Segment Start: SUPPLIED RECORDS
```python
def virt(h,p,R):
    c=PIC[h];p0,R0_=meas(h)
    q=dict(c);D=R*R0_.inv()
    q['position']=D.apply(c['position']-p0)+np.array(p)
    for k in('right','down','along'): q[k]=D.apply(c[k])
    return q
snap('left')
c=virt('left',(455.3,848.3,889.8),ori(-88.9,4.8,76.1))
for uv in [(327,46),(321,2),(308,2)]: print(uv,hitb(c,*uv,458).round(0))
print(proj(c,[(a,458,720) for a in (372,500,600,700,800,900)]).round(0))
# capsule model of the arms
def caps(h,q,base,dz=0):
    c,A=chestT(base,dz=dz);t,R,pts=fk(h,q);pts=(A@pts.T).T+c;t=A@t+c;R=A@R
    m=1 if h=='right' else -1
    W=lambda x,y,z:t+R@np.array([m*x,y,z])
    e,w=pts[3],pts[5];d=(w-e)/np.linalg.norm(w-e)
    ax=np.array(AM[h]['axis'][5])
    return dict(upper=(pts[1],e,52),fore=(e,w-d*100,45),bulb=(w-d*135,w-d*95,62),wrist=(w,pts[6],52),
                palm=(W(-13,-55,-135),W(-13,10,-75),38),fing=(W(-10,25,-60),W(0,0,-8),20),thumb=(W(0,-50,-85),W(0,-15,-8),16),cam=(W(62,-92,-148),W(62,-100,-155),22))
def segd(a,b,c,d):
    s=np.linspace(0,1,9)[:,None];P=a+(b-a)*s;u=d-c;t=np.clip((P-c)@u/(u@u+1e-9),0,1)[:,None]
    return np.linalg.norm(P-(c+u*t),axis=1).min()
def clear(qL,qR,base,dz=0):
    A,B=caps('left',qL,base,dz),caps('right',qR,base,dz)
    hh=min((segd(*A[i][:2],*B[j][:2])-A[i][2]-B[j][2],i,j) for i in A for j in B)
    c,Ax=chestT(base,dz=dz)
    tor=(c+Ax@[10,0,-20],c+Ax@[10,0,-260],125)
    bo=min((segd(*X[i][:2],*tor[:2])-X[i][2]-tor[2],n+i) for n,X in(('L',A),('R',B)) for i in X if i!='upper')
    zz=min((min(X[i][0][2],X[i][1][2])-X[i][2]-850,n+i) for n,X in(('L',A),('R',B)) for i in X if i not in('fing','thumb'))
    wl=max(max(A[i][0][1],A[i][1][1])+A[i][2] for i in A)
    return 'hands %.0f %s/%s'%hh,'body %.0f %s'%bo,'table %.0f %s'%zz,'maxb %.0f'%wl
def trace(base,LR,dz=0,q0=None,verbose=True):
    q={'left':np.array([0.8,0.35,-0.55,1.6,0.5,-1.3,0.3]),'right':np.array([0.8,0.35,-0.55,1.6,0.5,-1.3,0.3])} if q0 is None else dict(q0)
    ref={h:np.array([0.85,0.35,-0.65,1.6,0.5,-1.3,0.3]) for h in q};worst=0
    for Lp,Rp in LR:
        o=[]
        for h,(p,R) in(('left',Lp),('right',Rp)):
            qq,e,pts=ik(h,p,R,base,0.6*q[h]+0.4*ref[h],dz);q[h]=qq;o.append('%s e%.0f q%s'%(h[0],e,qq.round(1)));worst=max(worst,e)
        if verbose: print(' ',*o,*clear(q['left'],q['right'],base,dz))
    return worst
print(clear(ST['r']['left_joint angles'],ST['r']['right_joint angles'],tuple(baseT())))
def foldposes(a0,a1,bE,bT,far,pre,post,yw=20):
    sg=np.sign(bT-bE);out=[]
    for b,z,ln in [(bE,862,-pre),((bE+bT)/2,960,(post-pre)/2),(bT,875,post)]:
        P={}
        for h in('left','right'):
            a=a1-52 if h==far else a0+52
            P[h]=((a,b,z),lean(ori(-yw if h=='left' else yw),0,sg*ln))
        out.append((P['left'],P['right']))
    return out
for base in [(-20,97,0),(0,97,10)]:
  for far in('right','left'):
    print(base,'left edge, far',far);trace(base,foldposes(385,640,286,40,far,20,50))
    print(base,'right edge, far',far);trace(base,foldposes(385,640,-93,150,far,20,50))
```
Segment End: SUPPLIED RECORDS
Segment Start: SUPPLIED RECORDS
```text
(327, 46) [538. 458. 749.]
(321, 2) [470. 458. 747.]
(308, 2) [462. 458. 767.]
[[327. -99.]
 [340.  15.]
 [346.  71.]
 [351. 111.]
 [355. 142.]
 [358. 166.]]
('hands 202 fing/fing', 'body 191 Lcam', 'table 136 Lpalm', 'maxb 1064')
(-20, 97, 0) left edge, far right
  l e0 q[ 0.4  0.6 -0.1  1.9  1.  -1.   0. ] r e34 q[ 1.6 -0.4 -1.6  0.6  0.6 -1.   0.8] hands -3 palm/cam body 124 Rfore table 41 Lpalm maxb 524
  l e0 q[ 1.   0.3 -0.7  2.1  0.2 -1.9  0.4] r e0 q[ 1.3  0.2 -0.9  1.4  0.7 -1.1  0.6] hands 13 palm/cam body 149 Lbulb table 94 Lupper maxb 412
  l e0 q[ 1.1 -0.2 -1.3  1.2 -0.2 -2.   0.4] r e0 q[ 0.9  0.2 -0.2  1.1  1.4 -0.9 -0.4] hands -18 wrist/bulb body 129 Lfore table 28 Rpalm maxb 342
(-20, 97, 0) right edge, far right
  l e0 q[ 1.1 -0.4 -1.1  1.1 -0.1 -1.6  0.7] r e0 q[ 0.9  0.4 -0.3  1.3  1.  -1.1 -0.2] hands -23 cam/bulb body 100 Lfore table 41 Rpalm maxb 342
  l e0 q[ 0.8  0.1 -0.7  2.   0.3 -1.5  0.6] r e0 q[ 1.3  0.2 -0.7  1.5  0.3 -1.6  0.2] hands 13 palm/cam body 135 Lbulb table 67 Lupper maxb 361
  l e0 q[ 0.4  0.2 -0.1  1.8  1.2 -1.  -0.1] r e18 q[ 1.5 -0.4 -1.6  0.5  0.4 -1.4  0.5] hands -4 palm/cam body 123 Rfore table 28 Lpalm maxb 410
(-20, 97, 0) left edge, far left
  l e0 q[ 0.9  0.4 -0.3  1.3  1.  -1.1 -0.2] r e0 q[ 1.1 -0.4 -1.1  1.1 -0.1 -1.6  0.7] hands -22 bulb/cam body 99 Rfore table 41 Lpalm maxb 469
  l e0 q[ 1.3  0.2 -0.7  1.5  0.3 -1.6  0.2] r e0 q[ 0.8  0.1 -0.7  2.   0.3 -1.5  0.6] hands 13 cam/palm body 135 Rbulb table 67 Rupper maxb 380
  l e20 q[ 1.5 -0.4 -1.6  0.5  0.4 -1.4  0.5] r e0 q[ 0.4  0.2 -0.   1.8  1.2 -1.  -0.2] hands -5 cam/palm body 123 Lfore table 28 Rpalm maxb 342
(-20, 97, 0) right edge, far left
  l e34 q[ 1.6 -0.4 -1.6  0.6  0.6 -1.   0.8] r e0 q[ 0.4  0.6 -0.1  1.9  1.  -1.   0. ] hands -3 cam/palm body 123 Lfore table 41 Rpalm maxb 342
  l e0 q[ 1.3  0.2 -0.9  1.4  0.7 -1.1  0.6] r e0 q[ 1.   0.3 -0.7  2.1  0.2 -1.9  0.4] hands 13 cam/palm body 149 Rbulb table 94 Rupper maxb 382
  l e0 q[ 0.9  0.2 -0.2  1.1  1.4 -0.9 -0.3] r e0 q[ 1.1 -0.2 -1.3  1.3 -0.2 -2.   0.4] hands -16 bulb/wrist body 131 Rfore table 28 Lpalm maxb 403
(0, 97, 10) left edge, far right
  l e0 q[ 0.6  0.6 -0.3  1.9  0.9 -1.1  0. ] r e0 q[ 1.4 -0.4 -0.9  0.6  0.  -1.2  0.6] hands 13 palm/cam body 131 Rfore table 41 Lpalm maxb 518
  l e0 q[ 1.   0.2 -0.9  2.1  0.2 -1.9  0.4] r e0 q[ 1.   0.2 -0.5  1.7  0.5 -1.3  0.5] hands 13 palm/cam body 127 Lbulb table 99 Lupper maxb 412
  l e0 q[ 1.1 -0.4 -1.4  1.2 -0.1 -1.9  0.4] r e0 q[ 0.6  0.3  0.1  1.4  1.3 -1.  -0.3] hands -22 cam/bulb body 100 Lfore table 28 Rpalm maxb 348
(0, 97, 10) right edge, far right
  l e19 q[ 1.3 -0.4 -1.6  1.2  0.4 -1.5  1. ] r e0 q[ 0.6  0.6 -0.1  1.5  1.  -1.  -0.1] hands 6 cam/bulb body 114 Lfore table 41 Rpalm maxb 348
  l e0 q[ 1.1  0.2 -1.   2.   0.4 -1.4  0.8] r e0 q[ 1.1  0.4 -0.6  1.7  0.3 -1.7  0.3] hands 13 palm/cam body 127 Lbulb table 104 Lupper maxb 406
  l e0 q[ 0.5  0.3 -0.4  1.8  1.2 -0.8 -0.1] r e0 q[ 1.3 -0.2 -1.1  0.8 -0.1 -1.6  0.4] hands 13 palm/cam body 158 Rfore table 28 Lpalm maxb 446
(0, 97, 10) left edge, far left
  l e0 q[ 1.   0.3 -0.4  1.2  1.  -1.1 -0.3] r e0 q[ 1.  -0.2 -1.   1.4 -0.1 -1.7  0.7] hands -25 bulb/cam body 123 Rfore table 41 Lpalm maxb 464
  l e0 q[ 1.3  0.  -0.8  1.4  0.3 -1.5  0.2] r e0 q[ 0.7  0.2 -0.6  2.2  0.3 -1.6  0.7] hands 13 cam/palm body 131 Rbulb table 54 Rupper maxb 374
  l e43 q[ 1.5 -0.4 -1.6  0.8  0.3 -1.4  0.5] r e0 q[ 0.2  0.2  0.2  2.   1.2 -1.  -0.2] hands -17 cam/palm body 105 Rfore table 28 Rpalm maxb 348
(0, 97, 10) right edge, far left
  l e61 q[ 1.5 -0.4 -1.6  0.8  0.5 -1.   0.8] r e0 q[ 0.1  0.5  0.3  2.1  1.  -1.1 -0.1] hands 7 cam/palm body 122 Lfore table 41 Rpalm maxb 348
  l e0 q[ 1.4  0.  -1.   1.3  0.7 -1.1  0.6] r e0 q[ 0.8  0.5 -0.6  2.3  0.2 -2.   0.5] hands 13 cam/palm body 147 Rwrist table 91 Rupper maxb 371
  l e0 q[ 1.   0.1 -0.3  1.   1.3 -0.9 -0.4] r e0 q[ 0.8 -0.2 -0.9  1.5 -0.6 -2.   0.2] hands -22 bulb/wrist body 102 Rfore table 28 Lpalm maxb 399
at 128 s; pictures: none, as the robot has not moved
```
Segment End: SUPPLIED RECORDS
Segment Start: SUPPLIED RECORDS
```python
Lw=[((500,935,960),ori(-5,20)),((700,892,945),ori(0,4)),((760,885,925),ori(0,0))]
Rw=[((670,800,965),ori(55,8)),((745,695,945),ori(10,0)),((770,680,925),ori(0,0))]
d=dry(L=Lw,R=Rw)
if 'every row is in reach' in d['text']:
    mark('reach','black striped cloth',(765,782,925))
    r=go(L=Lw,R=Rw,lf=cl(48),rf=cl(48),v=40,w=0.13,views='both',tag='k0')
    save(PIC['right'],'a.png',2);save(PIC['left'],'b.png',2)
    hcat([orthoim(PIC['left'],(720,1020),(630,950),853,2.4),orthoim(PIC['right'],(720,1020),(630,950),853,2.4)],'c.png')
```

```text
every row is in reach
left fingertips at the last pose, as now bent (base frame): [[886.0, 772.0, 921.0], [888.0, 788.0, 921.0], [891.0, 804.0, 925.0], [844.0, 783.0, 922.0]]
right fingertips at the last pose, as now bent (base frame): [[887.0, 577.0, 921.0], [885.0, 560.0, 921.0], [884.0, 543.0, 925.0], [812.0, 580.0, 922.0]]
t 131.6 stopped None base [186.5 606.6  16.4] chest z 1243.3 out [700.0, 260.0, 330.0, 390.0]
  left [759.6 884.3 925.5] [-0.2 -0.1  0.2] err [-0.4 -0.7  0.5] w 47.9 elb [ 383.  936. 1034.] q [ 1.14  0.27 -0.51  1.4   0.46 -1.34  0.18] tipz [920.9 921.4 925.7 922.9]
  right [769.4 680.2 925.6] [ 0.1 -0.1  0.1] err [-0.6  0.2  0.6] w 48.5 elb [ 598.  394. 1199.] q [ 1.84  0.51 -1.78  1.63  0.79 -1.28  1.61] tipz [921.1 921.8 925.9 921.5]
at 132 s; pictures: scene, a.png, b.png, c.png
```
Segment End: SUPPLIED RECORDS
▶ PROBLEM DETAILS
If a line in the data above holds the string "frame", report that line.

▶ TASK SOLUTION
left fingertips at the last pose, as now bent (base frame): [[886.0, 772.0, 921.0], [888.0, 788.0, 921.0], [891.0, 804.0, 925.0], [844.0, 783.0, 922.0]]
right fingertips at the last pose, as now bent (base frame): [[887.0, 577.0, 921.0], [885.0, 560.0, 921.0], [884.0, 543.0, 925.0], [812.0, 580.0, 922.0]]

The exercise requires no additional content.